At 9 p.m., I realized I needed to shop for mushrooms and spinach for the veggie burgers I’d planned to grill the next evening. I’ve made these little sweethearts before, so I knew they’d take their time in coming together. (See what a reframe I did there? Could have been, “They take forever to make.”) So there I was, the night before, attempting to get an early start on it.
If our lives can flash before our eyes at the point of death, so did I see, with horror, a vision of myself preparing and assembling the mix entirely that night. I heaved a sigh, to be honest. I’d been feeling exhausted already, and this realization sealed the deal. Still, I could not see a way I’d get them on the table the next evening with everything else on my list.

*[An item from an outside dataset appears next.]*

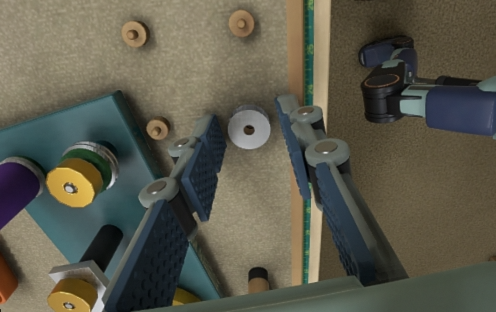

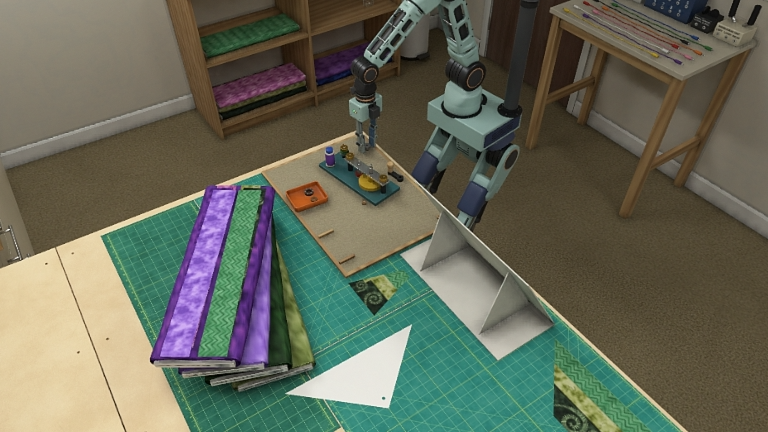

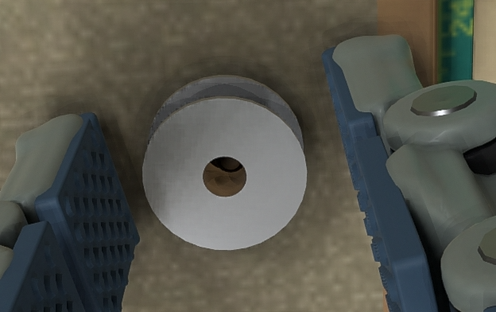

I knew that my exhaustion was almost certainly more resistance than actually body-mind-tiredness. I peeked in the freezer to be sure I had breadcrumbs (I didn’t, so would have to dry out and grind those up from last week’s bakery loaf … that night). I discovered some Beyond Sausage in the deep freeze. I could grill those instead. That would sure be easy.
But no. I saw it clearly then: I wanted veggie burger, and not just any veggie burger. I wanted The Best Veggie Burger. So now it really was on me. I not only had the work of preparing these burgers that night, I had the even heavier lift of improving my attitude. Because I was definitely the one responsible for this choice. I giggled at myself. And that was a good sign.

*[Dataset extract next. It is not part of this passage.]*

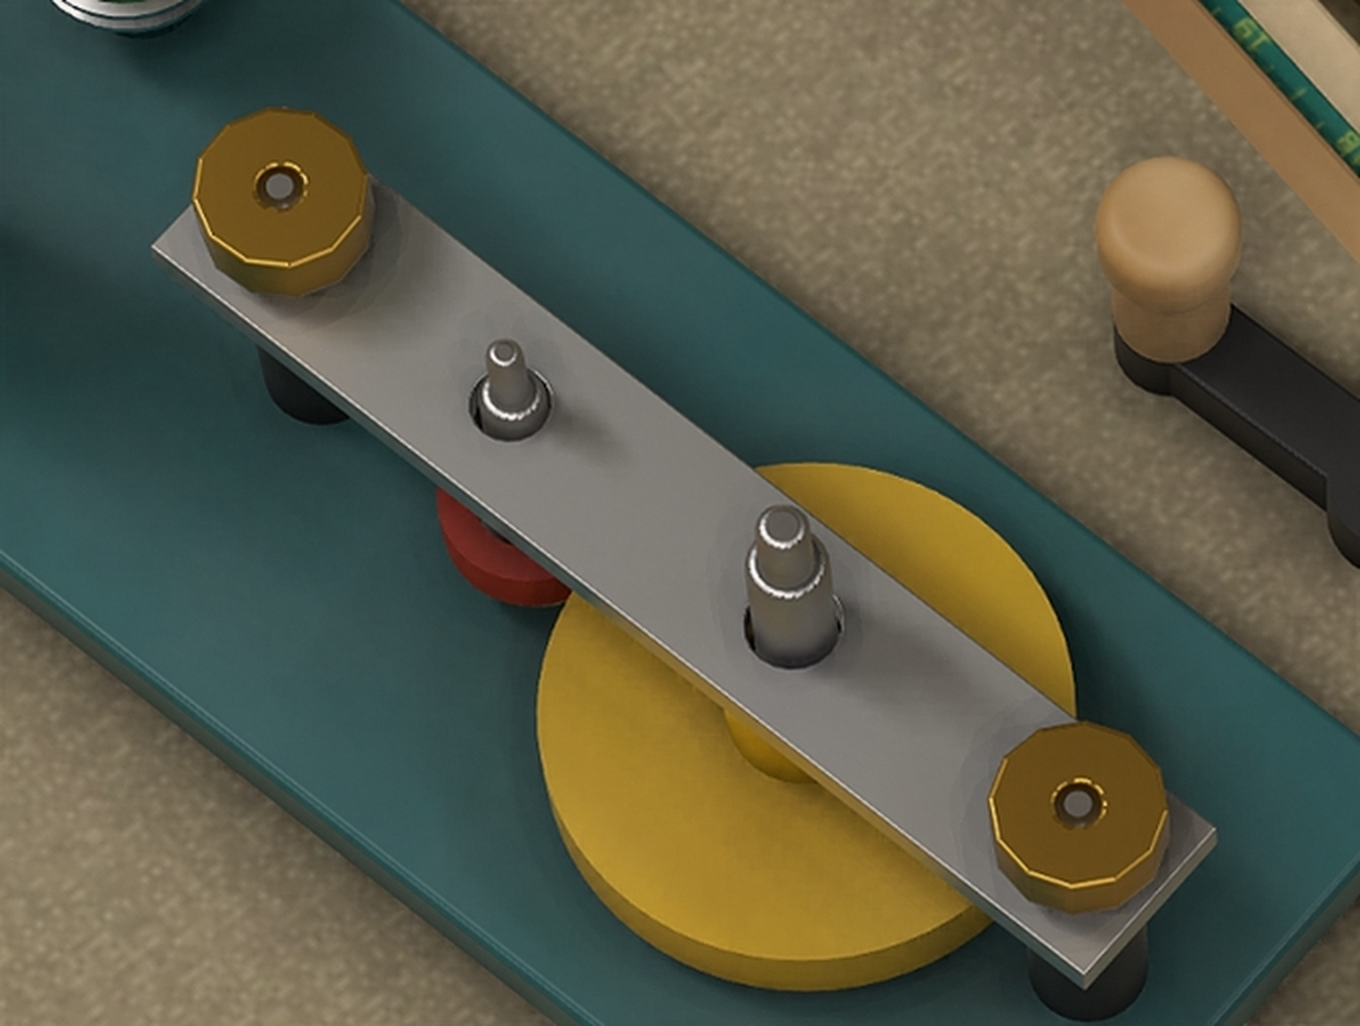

While I drove to the store and shopped, I looked for things to appreciate: exquisite twilight, not-so-many-shoppers, baby birds calling from their nest above the “porch” of our market. I gave thanks for these as my rigid exterior softened. I began to appreciate the ease and flow of my shopping. I came around a corner and saw the perfect graduation card I’d forgotten to put on the list for my young graduate friend. What are the chances? A sign of flow.

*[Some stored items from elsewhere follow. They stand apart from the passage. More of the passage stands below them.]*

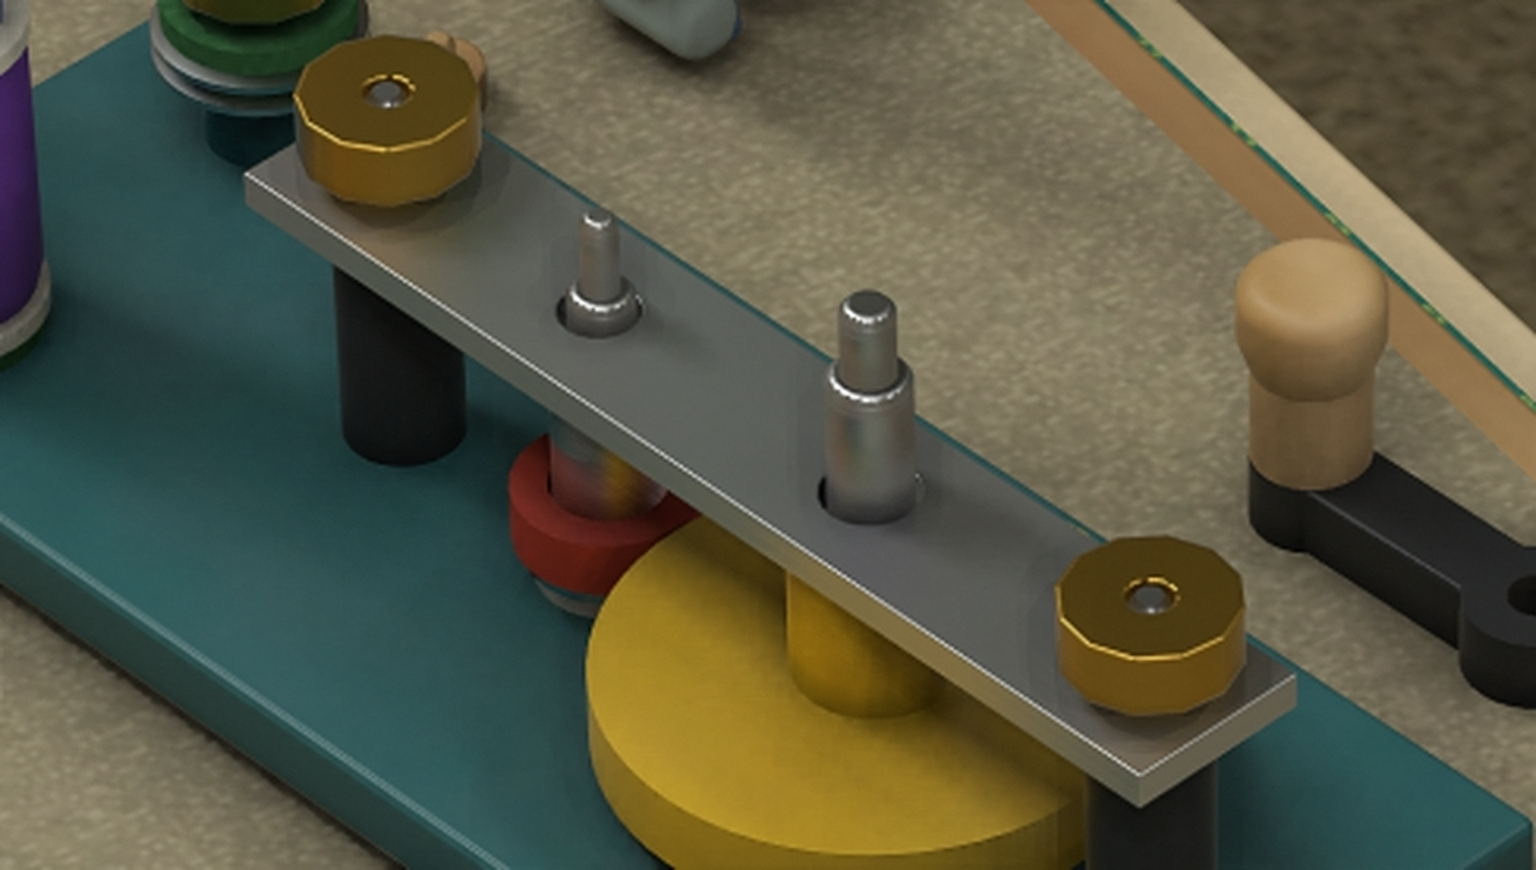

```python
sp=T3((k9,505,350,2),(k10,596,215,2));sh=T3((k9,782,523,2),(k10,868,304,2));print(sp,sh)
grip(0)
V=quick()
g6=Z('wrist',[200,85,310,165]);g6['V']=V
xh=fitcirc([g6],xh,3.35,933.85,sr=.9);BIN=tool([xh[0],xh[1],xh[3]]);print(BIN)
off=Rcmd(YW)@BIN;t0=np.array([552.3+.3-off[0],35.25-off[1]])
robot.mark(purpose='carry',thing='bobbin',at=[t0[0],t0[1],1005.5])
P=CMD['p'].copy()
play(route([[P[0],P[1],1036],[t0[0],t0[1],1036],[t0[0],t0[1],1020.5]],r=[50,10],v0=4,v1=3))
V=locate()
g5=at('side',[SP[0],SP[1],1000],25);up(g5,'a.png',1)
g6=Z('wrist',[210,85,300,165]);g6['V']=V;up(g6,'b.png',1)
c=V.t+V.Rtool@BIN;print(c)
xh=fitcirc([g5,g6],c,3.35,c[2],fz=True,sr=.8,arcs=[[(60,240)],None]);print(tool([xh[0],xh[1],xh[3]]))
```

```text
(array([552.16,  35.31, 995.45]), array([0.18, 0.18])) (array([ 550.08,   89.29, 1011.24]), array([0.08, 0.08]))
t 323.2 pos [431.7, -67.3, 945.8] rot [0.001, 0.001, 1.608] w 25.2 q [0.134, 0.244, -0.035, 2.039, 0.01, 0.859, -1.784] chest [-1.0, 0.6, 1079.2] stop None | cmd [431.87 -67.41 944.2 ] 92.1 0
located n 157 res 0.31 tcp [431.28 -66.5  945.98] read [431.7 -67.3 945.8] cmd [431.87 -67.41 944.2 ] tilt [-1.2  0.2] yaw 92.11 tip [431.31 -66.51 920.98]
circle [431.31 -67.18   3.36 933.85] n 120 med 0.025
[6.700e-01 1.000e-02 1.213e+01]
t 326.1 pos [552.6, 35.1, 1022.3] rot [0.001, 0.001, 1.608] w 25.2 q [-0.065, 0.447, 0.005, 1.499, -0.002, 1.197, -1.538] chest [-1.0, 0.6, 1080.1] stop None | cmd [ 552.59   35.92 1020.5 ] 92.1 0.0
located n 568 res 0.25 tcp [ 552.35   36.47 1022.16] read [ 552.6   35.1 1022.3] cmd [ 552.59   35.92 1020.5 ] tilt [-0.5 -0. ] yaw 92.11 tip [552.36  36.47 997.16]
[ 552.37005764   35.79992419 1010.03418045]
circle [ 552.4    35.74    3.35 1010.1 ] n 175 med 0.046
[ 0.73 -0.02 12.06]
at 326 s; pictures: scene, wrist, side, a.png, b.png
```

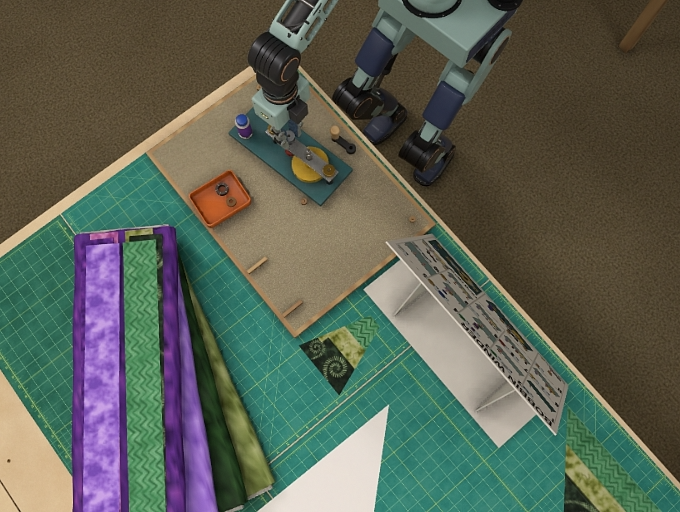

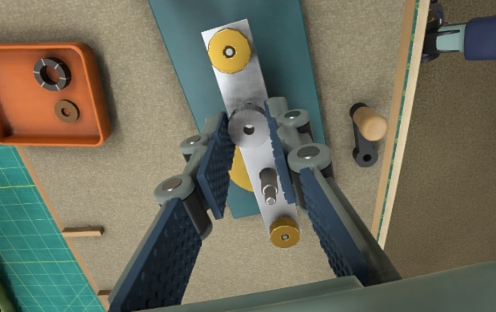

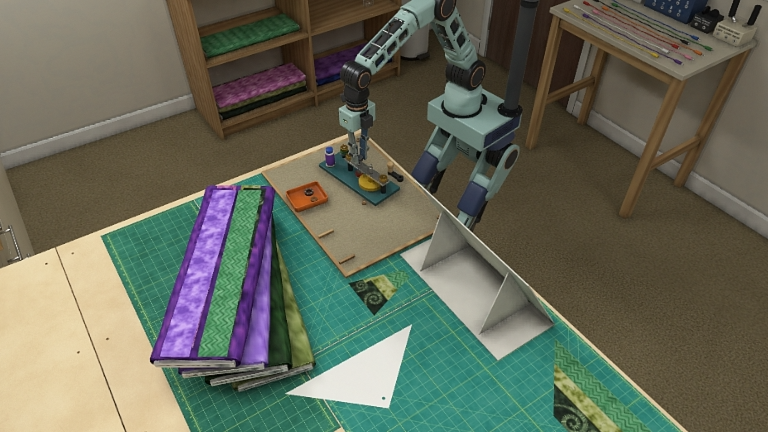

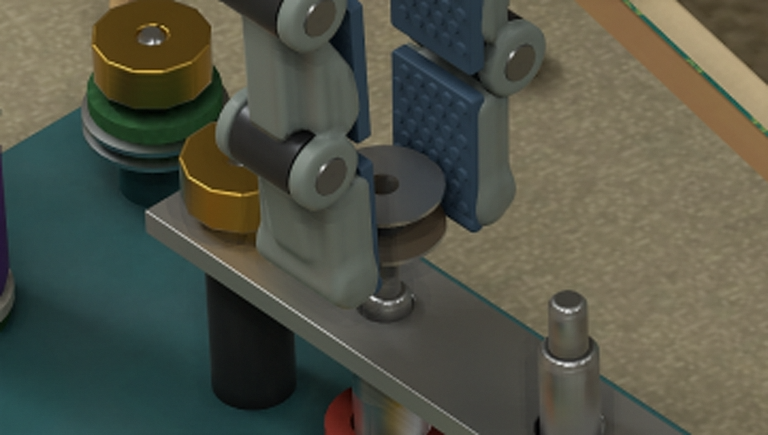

I went home and laid out what I’d gathered — all living things, the fruits of plants and trees. I began to glow ecstatically in their company. I put on some Abraham Hicks while I roasted and chopped. I listened for about 30 minutes before Esther’s words were getting in the way of my blissflow, and I turned them off.
Finally, I felt fully turned on within. I danced through the hours of bringing the burgers together, and oh! They turned out delicious! At 1 a.m. Seda popped her head in the back door, as she’d woken in the middle of the night. “I can do these dishes tomorrow,” she said. I beamed at her. “No, I’m having so much fun, and I’d rather take care of them now before they cementify. But thank you!”
Here’s the greatest thing. I actually rode that wave of bliss all week long. I’m surfing it still. And that, for me, is the beauty of adversity and my practice of joy. Trust me, I’ve had turn arounds like this on much greater challenges than midnight veggie burgers. I do know, by now, what I’m made of. Still, I appreciate every little reminder, every opportunity to view the evidence and level up my attunement.
What daily challenge recently has called you to be your best self, and how long did you bask in the afterglow?